Parmi les conférences auxquelles j’ai assisté, je dois admettre que ma préférée a été celle animée par Jordan Mechner, le père de la franchise Prince of Persia. Visiblement timide, Mechner a raconté ses débuts, lorsqu’il programmait pour le plaisir de la chose sur son Apple II, à une époque où « il n’y avait pas d’Internet pour nous dire que développer son propre jeu était impossible ». Son premier jeu, Deathbounce, fut fortement inspiré d’Asteroids, le succès de 1979.

Un aperçu de Deathbounce

Seulement, lorsqu’il envoya sa réalisation à Broderbund Software, son studio préféré, on critiqua l’aspect vieillot de son jeu (même pour 1982). C’est à ce moment qu’il fit la distinction entre le jeu d’arcade, programmé de sorte que le joueur dépense tout son argent pour développer ses habiletés et obtenir un meilleur score, et le jeu domestique, qui aurait tout intérêt à raconter une histoire. Deathbounce ne sera jamais publié, mais de cette réflexion naîtra Karateka, et par la suite Prince of Persia.

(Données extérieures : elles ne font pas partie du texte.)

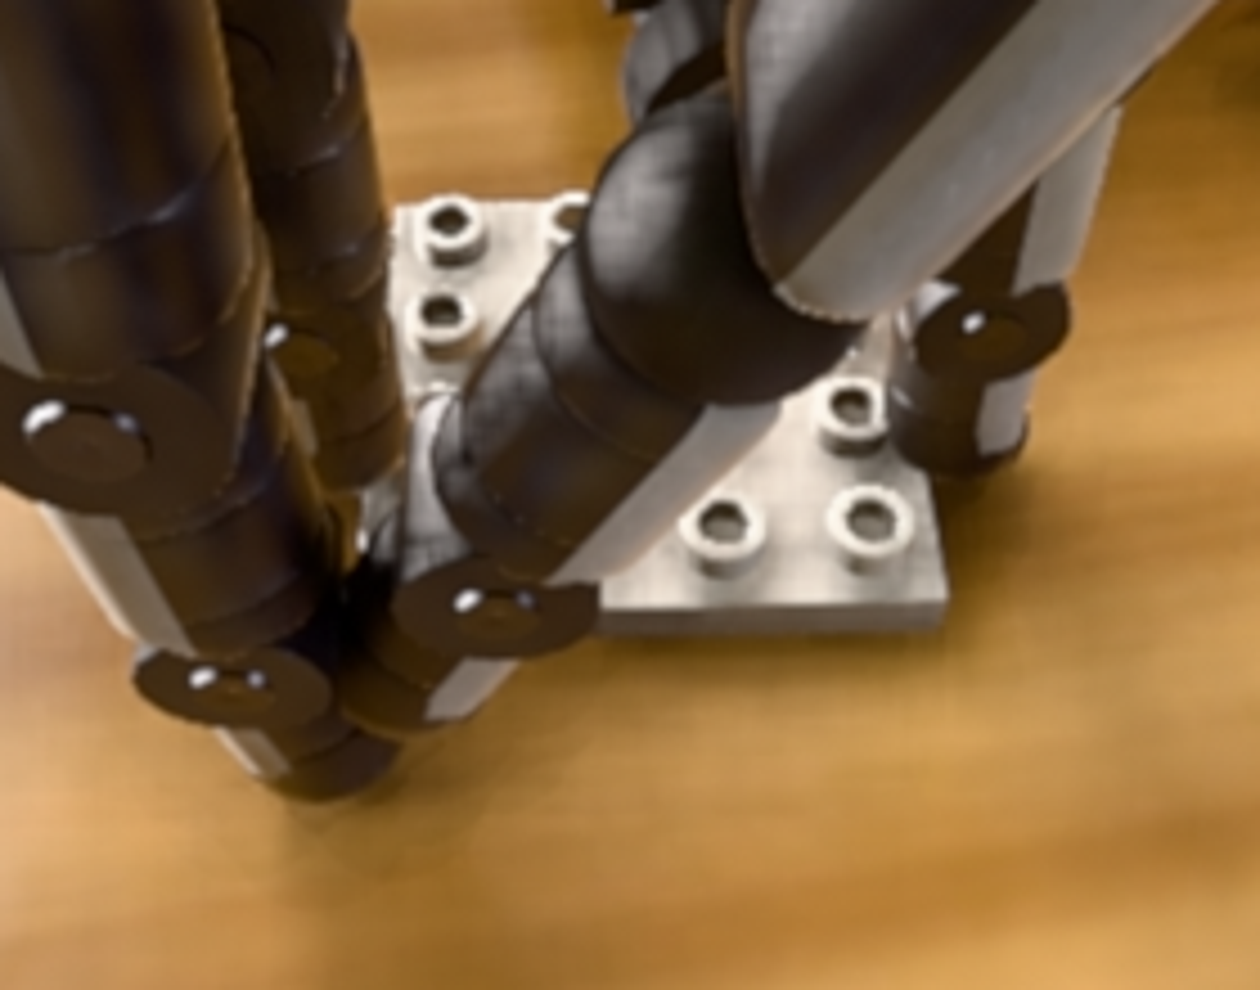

Tandis que Mechner répondait à quelques questions à la fin de sa présentation, quelqu’un s’est empressé de lui demander de rendre disponible le code source de Deathbounce. Mechner a d’abord trouvé l’idée ridicule, et bien qu’il tentait par tous les moyens d’expliquer l’absurdité de la chose, la foule est demeurée insistante. Il a abdiqué le jour même par le biais de son blogue. Il en a profité par la même occasion pour rendre son jeu libre de droits. N’importe qui peut maintenant le compiler pour en faire une version pour n’importe quelle plateforme.

Jeux

Bien que l’engouement des annonces n’atteigne pas celui d’E3, certains studios ont profité de l’événement pour dévoiler des nouveautés. C’est le cas entre autres de 2K Games, qui y a présenté une version interactive de XCOM : Enemy Unknown, un reboot de la populaire franchise des années 90.

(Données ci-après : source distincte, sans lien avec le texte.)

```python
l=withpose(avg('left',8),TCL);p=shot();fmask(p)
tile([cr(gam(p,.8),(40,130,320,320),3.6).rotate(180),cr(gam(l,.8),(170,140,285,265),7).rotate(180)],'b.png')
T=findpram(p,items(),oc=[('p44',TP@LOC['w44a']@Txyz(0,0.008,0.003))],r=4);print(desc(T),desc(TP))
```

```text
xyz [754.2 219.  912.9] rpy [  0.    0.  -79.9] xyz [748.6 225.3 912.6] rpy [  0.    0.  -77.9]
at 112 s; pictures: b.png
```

XCOM : Enemy Unknown préserve le genre établi par son prédécesseur. Il s’agit donc d’un jeu de stratégie dont l’interaction se fait à tour de rôle. Bien que cette caractéristique ait cédé sa place à une interaction en temps réel de nos jours, certains studios semblent prêts à assumer le risque en ressuscitant ce style de jeu. J’en parlais d’ailleurs dans la conclusion de mon billet sur Kickstarter avec le jeu Wasteland 2.

La perspective isométrique est préservée dans XCOM : Enemy Unknown

Le jeu respecte donc en tout point la version originale. Vous êtes responsable d’une base militaire internationale anti-extra-terrestre et vous devez à tout prix défendre la planète contre l’envahisseur. L’ambiance est cyberpunk, un genre qui fait également un retour (avec des titres comme Deus Ex : Human Revolution). On retrouve les mêmes races d’extra-terrestres aux côtés de quelques nouveaux venus. Le jeu prend également quelques libertés, comme celle de limiter les troupes à six soldats au maximum, afin d’offrir une meilleure expérience de jeu.

D’autres jeux étaient également sur le plancher : FarCry 3, FireFall, Borderlands 2, Hitman : Absolution, Assassin’s Creed 3 et j’en passe. J’aurai peut-être l’occasion de vous en reparler dans un autre billet.